Lonjakan imbal hasil US Treasury ini memaksa negara-negara lain untuk menawarkan imbal hasil yang tinggi pula agar investor tidak lari ke AS. Imbal hasil SBN di pasar sekunder pun ikut melonjak menjadi 7,08% pada perdagangan kemarin dari 6,9% pada awal tahun.
Berdasarkan data Ditjen Pengelolaan Pembiayaan dan Risiko (DJPPR), pada lelang Surat Utang Negara (SUN) menunjukkan kenaikan yield yang cukup signifikan dari awal tahun hingga lelang terakhir pada Selasa lalu (25/6/2024). Sebagai catatan, lelang SBN adalah pasar perdana dalam penjualan SBN di mana investor bisa meminta atau melakukan bid imbal hasil yang diinginkan secara langsung kepada pemerintah saat membeli SBN.
Jika melihat pada tabel di bawah ini, tercermin kenaikan yield tertinggi terjadi pada surat uang seri benchmark tenor 10 tahun (FR100). Pada lelang Selasa lalu, imbal hasil obligasi 10 tahun yang diminta investor mencapai 7,27% yang tertinggi dan terendah 7,07%. Yield rata-rata tertimbang yang dimenangkan adalah 7,09%.

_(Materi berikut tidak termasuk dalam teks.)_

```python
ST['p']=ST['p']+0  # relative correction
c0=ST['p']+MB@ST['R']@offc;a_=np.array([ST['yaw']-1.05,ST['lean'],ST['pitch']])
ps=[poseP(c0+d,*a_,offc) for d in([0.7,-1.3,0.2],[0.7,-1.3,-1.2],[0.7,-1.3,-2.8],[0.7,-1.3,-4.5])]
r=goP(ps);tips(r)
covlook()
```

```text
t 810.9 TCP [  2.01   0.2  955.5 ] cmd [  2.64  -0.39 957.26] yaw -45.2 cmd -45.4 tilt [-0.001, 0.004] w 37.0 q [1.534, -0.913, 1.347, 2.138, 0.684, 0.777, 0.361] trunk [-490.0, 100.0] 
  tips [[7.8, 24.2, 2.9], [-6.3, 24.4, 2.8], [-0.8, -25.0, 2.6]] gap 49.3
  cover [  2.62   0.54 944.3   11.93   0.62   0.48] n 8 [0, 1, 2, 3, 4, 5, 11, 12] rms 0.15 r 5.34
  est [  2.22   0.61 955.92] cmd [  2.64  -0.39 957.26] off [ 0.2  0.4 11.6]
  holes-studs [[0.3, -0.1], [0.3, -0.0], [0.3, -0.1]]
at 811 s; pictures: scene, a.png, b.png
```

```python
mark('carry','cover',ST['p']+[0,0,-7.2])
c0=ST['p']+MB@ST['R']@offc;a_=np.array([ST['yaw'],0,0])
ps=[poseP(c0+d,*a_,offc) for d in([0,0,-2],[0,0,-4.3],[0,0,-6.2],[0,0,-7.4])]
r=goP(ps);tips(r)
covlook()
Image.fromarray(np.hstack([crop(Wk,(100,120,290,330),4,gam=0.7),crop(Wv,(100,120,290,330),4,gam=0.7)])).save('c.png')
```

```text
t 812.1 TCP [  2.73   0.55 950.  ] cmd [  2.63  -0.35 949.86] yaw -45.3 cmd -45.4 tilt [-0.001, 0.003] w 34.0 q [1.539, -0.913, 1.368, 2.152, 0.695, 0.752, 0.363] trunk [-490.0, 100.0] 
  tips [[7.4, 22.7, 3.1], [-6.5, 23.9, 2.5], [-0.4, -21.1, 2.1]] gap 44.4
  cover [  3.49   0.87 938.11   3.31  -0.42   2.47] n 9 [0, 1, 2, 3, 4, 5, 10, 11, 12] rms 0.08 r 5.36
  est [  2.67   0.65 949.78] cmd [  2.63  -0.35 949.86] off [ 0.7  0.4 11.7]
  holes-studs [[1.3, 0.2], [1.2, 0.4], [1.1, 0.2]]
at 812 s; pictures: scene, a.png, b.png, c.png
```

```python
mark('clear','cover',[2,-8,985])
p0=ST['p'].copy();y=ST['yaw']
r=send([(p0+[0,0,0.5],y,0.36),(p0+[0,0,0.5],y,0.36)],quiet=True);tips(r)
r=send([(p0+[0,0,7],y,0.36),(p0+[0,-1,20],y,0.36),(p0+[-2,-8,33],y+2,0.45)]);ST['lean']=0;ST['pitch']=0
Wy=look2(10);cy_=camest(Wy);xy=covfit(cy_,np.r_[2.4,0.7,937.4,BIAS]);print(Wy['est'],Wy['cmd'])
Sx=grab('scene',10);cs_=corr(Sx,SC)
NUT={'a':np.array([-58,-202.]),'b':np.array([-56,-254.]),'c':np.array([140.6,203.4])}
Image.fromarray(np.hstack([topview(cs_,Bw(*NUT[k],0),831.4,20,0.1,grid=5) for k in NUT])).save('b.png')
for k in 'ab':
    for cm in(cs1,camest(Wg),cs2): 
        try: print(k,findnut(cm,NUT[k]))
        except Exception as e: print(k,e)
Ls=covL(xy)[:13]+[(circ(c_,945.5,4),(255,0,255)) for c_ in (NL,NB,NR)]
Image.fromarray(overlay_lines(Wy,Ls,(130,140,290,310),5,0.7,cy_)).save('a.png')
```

Sebagai perbandingan, yield tertinggi yang diminta investor pada lelang pertama tahun ini untuk SBN tenor 10 tahun adalah 6,75% dan terendah adalah 6,58%. Yield rata-rata tertimbang yang dimenangkan adalah 6,62%.
Imbal hasil yang dimenangkan untuk tenor 10 tahun bahkan jauh di atas asumsi imbal hasil SBN tenor 10 tahun dalam APBN 2024 yang ditetapkan 6,7%.
Hal serupa juga terjadi pada seri tenor 5 tahun dan 30 tahun, meskipun tidak setinggi kenaikan pada seri benchmark.
Yield yang meningkat ini tentunya akan membebani pemerintah ke depan karena pemerintah harus membayar ongkos pinjaman yang lebih mahal. Kondisi ini bisa memberikan dampak bagi ruang APBN semakin menyempit.
Pasalnya, dalam APBN 2024 alokasi belanja pemerintah untuk pembayaran bunga utang sudah mencapai 20,2%. Porsi ini bahkan melampaui porsi belanja pegawai yang mencapai 19,6% sebagai komponen yang sempat menduduki porsi terbesar belanja negara pada 2023.
Hal ini sepatutnya menjadi sinyal bahwa kenaikan suku bunga yang berimplikasi pada melambungnya beban bunga utang telah menjadi sinyal beban keuangan yang mengerus belanja negara.
Sebagai catatan untuk rasio utang pemerintah terhadap PDB per akhir tahun lalu mencapai 38,59%. Rasio utang ini memang masih terbilang cukup baik, karena masih di bawah ambang batas yang ditentukan Undang-Undang sebesar 60%.
Sebagai catatan, nilai total utang pemerintah Indonesia sudah mencapai Rp8.144,69 triliun per tanggal 31 Desember 2023.